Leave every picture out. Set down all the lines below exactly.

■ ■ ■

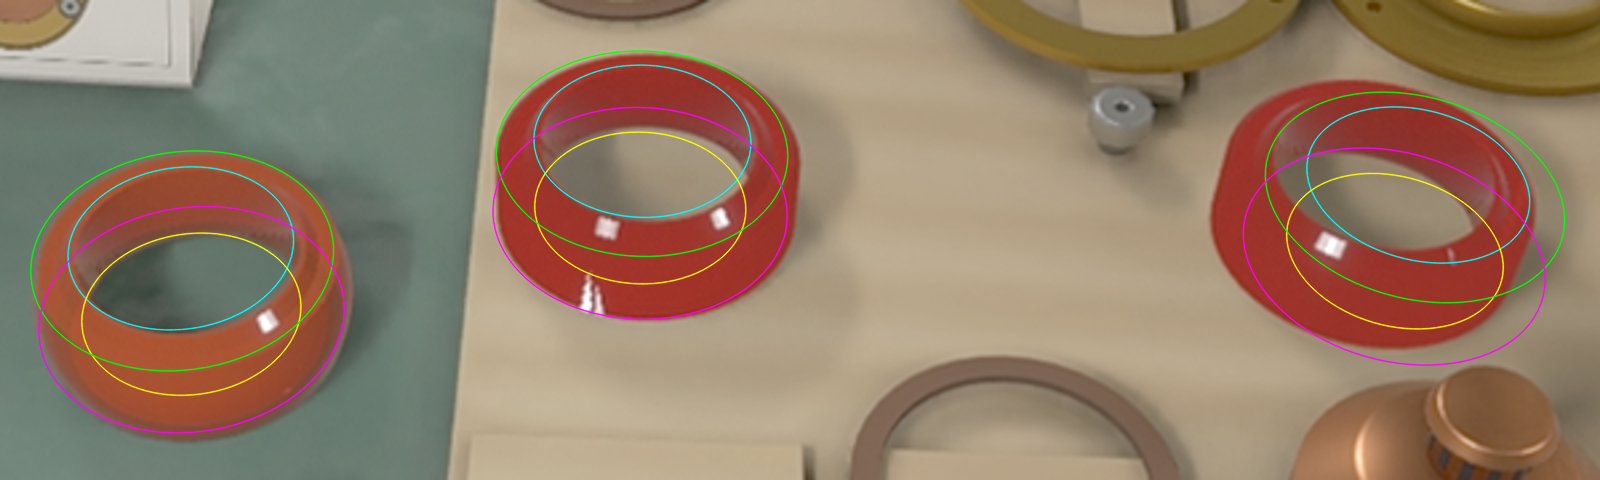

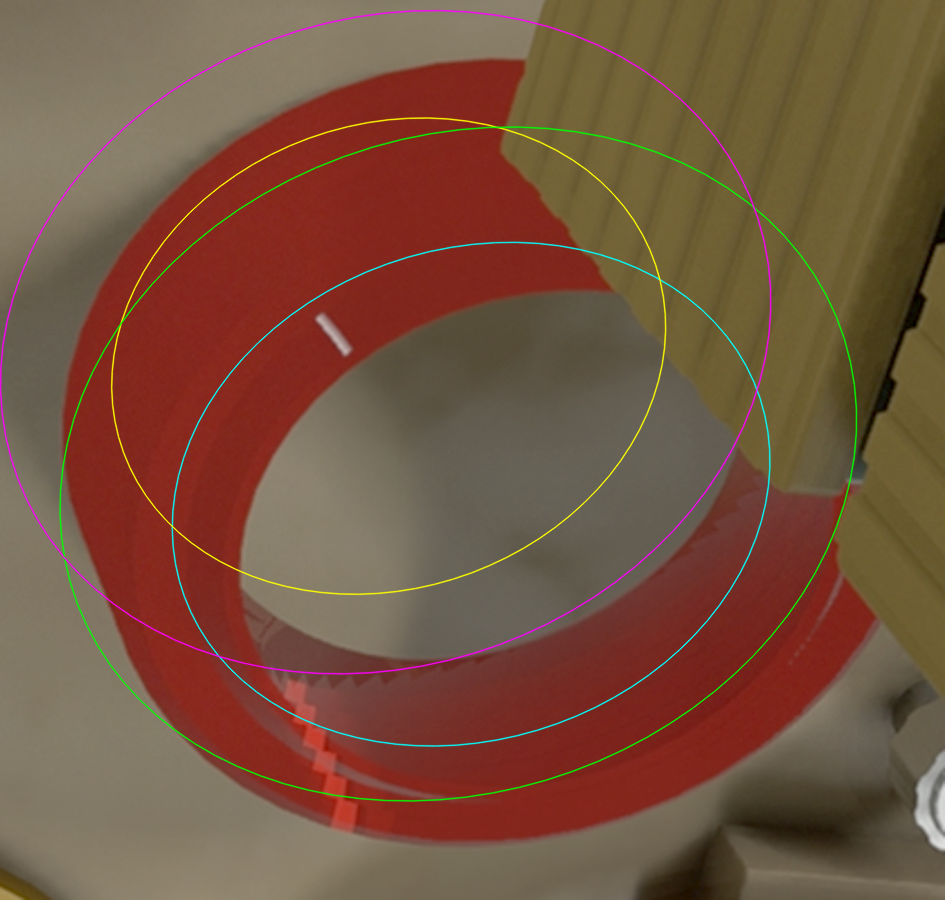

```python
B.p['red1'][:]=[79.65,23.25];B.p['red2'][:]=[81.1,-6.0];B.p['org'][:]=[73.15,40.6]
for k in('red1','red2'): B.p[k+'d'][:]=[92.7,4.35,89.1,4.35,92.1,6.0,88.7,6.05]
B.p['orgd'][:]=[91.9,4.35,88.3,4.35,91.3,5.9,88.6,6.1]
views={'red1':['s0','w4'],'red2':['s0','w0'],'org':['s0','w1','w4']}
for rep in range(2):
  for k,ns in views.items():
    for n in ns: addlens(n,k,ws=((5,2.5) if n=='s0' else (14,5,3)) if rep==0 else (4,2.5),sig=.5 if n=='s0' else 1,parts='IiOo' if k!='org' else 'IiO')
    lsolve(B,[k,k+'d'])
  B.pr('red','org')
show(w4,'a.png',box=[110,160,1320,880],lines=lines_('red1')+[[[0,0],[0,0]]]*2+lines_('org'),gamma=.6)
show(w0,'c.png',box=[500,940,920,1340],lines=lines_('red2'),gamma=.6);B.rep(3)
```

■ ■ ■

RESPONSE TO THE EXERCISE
```python
B.p['red1'][:]=[79.65,23.25];B.p['red2'][:]=[81.1,-6.0];B.p['org'][:]=[73.15,40.6]
for k in('red1','red2'): B.p[k+'d'][:]=[92.7,4.35,89.1,4.35,92.1,6.0,88.7,6.05]
B.p['orgd'][:]=[91.9,4.35,88.3,4.35,91.3,5.9,88.6,6.1]
views={'red1':['s0','w4'],'red2':['s0','w0'],'org':['s0','w1','w4']}
for rep in range(2):
  for k,ns in views.items():
    for n in ns: addlens(n,k,ws=((5,2.5) if n=='s0' else (14,5,3)) if rep==0 else (4,2.5),sig=.5 if n=='s0' else 1,parts='IiOo' if k!='org' else 'IiO')
    lsolve(B,[k,k+'d'])
  B.pr('red','org')
show(w4,'a.png',box=[110,160,1320,880],lines=lines_('red1')+[[[0,0],[0,0]]]*2+lines_('org'),gamma=.6)
show(w0,'c.png',box=[500,940,920,1340],lines=lines_('red2'),gamma=.6);B.rep(3)
```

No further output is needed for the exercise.